According to the reproducible builds definition:
A build is reproducible if given the same source code, build environment and build instructions, any party can recreate bit-by-bit identical copies of all specified artifacts.
In the case of android apps, that means bit-by-bit identical APK files.
NB: APK files use the ZIP file format.
Unfortunately, embedded cryptographic signatures make it challenging to produce bit-by-bit identical APK files. There are several ways to deal with this: pasting signatures, ignoring signatures, and stripping signatures.
For example, F-Droid uses APK
signature copying using
apksigcopier
.
Another option, harder to get right, is ignoring signatures:
A specific comparison tool can be made available that is able to compare to builds skipping the signatures. [...]
Such a tool must be very easy to audit and understand. Otherwise, it’s hard to trust that the script is not ignoring bytes that would make it behave differently.
Everything but the APK Signing Block must be bit-by-bit identical for any v2/v3 APK signature to verify, whereas the old v1 (JAR) signature scheme only verifies the uncompressed contents of the ZIP entries (that are not part of the signature).
Signal, Telegram, and Threema all claim to have reproducible builds.
NB: e.g. Element and Wire do not (claim to) have reproducible builds.
Uses a custom apkdiff.py
script.
This script:
-
has had a rather serious bug (fixed in 2016);
-
seems oddly written, not exactly idiomatic Python code (e.g. use of
== True
); -
does not actually verify the APK files are bit-by-bit identical (apart from the signature), just that most of the files in the APK are identical;
-
ignores the files
META-INF/MANIFEST.MF
,META-INF/SIGNAL_S.RSA
, andMETA-INF/SIGNAL_S.SF
, which is reasonable since these are the v1 (JAR) signature files; -
also ignores the file
resources.arsc
, because of a bug in AGP, and continues to ignore this file despite the bug having been fixed in 2019 and a comment from that same year that "We should revisit when we update", which apparently never happened despite using a much newer version of AGP now.

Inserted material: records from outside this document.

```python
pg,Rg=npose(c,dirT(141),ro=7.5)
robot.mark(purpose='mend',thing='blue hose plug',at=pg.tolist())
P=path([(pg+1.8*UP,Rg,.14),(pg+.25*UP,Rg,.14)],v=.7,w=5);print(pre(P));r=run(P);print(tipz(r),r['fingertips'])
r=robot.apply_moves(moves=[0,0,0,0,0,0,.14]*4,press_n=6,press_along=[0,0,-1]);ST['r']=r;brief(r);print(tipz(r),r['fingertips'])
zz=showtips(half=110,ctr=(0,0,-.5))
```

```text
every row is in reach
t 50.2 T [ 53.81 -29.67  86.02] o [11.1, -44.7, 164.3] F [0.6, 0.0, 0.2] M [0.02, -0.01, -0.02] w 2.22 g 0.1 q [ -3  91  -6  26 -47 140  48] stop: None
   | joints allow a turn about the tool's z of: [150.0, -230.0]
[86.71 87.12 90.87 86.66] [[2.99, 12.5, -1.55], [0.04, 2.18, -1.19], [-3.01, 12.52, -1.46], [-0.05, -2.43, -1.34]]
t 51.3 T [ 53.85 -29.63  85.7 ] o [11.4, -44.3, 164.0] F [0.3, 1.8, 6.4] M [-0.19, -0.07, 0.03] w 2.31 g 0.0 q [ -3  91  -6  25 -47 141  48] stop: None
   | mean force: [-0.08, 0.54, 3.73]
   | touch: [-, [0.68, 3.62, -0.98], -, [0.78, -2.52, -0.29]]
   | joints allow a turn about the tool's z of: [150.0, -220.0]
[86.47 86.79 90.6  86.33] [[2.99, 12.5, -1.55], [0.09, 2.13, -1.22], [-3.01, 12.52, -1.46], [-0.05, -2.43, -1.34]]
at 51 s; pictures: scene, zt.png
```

Conclusion: this script does not verify the APK files are bit-by-bit identical, skips more than just the signature(s), and is thus not suitable to actually verify the build was reproducible.
Uses a custom apkdiff.py
script.
This script:
-
has had a rather serious bug (fixed in 2020);
-
seems oddly written, not exactly idiomatic Python code (e.g. use of
== True
, semicolons, mixes tabs and spaces); -
does not actually verify the APK files are bit-by-bit identical (apart from the signature), just that most of the files in the APK are identical;
-
ignores the files
META-INF/MANIFEST.MF
,META-INF/CERT.RSA
, andMETA-INF/CERT.SF
, which is reasonable since these are the v1 (JAR) signature files.

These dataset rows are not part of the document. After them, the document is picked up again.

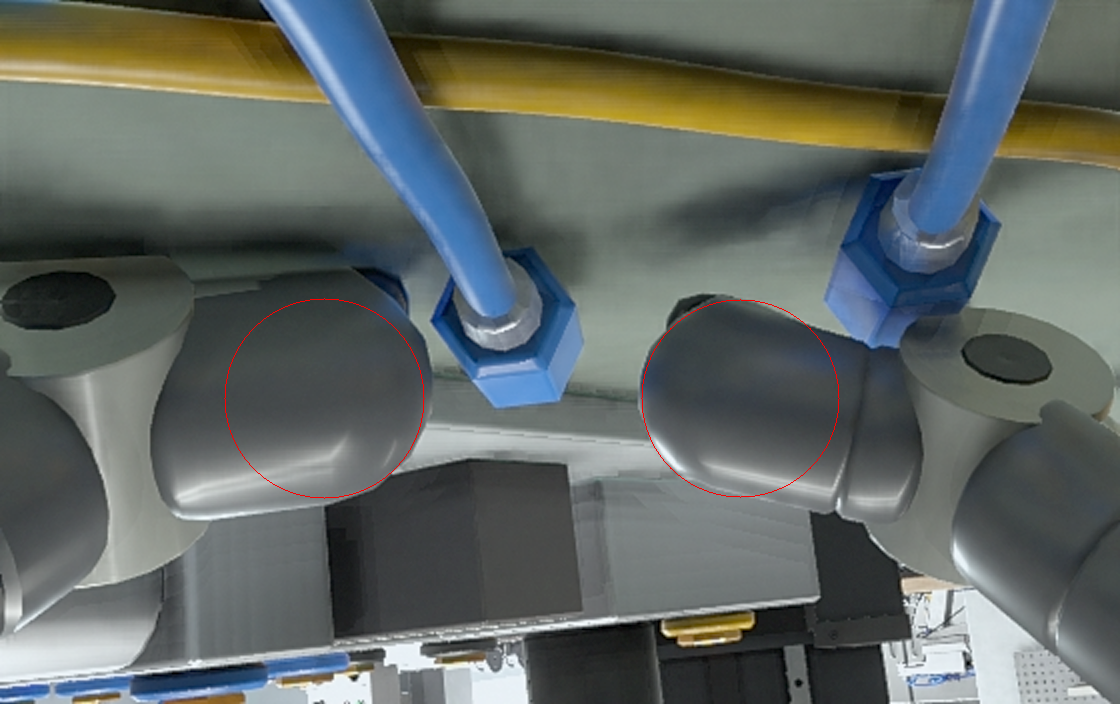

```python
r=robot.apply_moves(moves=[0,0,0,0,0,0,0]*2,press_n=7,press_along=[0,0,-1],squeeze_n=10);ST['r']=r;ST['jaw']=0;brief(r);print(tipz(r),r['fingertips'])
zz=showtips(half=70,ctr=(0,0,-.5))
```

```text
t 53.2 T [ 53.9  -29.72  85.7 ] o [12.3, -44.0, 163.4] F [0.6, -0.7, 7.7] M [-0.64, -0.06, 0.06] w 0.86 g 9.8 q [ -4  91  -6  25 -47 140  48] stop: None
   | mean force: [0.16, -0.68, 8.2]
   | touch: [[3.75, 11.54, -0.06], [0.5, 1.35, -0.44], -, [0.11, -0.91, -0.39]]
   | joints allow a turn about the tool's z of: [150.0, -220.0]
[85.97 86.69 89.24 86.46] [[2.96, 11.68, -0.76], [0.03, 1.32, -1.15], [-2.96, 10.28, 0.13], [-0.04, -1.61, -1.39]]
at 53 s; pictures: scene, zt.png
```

Conclusion: this script does not verify the APK files are bit-by-bit identical and is thus not suitable to actually verify the build was reproducible, though at least it does not intentionally skip files not part of the signature.
Uses a custom verify-build.sh
script.
This script:
-
has some oddities (e.g.
&& success=1 || success=0
instead of$?
), but otherwise looks fairly idiomatic; -
does not actually verify the APK files are bit-by-bit identical (apart from the signature), just that most of the files in the APK are identical;
-
ignores everything in
META-INF/
, not just the v1 (JAR) signature files; -
also ignores the file
resources.arsc
(presumably because of the aforementioned bug in AGP that was fixed in 2019).

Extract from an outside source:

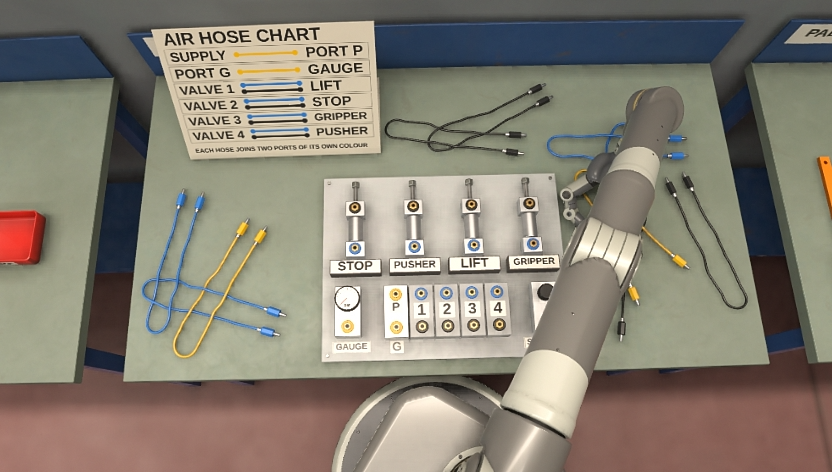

Conclusion: this script does not verify the APK files are bit-by-bit identical, skips much more than just the signature(s), and is thus not suitable to actually verify the build was reproducible.
It's quite possible these messengers actually have reproducible builds, but the verification scripts they use don't actually allow us to verify whether they do.
Published 2022-12-05, edited 2023-01-07.
Addendum: Briar is a messenger that does have reproducible builds; this has been verified by F-Droid using signature copying, with the validity of the v2 APK signature ensuring the APKs being actually bit-by-bit identical.